Также к «властным» цветам относится агрессивный, «бунтарский» красный. Очевидно, не случайно коммунистическим движением была выбран самый «сильный» его оттенок – алый, имеющий свойство провоцировать фанатизм, склонность к принятию бесповоротных решений. «Императорский» и «кардинальский» пурпурный цвет, объединяющий «земной» красный и «небесный» синий, выражает идею всеобъемлющего видения мира, выход за пределы пространства и времени. В фиолетовой модификации пурпурного (цвет епископских одежд в католической церкви) появляется значение стремления к недостижимому.

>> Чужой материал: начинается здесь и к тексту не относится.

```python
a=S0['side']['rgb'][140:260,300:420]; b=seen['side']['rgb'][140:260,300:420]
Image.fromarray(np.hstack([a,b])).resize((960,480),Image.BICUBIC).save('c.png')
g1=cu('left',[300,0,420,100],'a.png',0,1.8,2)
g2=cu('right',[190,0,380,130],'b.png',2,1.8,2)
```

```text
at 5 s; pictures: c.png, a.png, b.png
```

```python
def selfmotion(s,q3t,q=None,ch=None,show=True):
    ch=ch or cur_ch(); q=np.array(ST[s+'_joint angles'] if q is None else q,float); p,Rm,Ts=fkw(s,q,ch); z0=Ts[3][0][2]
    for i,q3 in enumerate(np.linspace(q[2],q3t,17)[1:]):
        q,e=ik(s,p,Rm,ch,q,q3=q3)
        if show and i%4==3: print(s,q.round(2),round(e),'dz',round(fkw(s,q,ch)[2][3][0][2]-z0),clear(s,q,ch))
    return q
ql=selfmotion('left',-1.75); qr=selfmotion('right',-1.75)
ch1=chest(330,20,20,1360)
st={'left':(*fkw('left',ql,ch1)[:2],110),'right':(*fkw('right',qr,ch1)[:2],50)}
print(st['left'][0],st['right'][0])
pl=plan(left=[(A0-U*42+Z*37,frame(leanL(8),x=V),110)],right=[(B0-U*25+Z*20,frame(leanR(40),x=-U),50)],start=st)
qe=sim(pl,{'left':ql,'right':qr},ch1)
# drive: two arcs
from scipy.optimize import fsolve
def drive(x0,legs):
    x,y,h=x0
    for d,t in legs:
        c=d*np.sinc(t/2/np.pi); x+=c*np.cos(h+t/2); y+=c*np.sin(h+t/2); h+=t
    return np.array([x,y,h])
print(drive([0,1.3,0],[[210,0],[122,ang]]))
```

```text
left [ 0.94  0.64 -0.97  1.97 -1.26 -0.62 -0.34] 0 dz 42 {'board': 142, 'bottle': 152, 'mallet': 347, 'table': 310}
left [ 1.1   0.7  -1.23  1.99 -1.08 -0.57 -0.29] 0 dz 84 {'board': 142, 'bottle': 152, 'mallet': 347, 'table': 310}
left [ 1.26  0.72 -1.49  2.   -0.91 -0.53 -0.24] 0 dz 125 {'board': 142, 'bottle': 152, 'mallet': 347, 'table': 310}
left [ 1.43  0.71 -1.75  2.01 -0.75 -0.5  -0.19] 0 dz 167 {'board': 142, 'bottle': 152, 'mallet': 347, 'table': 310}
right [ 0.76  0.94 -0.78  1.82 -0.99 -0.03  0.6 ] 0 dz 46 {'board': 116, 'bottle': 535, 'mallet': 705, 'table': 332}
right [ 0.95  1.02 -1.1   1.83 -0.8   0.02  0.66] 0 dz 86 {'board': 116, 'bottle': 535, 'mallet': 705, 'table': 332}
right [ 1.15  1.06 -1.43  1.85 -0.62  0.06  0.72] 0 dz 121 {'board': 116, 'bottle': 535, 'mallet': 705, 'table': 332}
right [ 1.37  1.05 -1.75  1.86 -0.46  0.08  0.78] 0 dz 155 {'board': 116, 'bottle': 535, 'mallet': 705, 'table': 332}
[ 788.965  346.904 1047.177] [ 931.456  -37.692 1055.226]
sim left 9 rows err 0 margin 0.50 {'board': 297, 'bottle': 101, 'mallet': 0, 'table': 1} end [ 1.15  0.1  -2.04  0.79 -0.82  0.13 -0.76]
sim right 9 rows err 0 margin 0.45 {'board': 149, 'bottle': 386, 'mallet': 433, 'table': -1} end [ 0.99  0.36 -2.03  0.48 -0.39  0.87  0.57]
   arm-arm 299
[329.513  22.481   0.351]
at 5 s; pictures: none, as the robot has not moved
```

Относительно неагрессивен, но «силен» «исламский» зеленый цвет – цвет преодоления препятствий и трудностей. «Категорический» аспект зеленого подразумевает тягу к торжеству исключительно собственных взглядов и убеждений, позиционирование себя как носителя непреложных принципов.

Оранжевый цвет, выбранный в 2004 г. определенными политическими силами как «цвет революции», способен (в противовес «парализующему» фиолетовому) активизировать неосознанное недовольство жизнью, вызывать влечение к стихийным действиям, тяготение к «шоу», к радостно-сладострастным впечатлениям. Традиционно считается цветом национализма (цвет нидерландской буржуазной революции и т.д.)

В «расслабляющий» голубой цвет, цвет примирения и отсутствия претензий, окрашены каски миротворцев ООН.

Откровенно «слабыми» в политике являются «инфантильный» розовый, традиционный маркер социализма (цвет робости, сентиментальности, бесплодной, ненаправленной чувствительности) и малиновый (цвет индивидуальности в противовес массовости, импульсивности и непредсказуемости). Не этим ли неудачным выбором в частности объясняется крах проекта под названием «Юлия Тимошенко»?..

Интересен также феномен дополнительных значений, которые образуются при сочетании тех или иных цветов. Красный с белым – цвета польского флага – ассоциируется с чистотой и гармонией. Комбинация белого и голубого в символике Партии Регионов может быть прочитана как нечто вроде «наша власть получена от высших сил». Классическое, используемое во многих национальных флагах (Россия, Франция, Словения, Словакия, Югославия, Парагвай, Панама, Чили, Таиланд и др.), соединение белого, красного и синего – цвета трех главных индийских богов (Шивы, Брахмы и Вишну).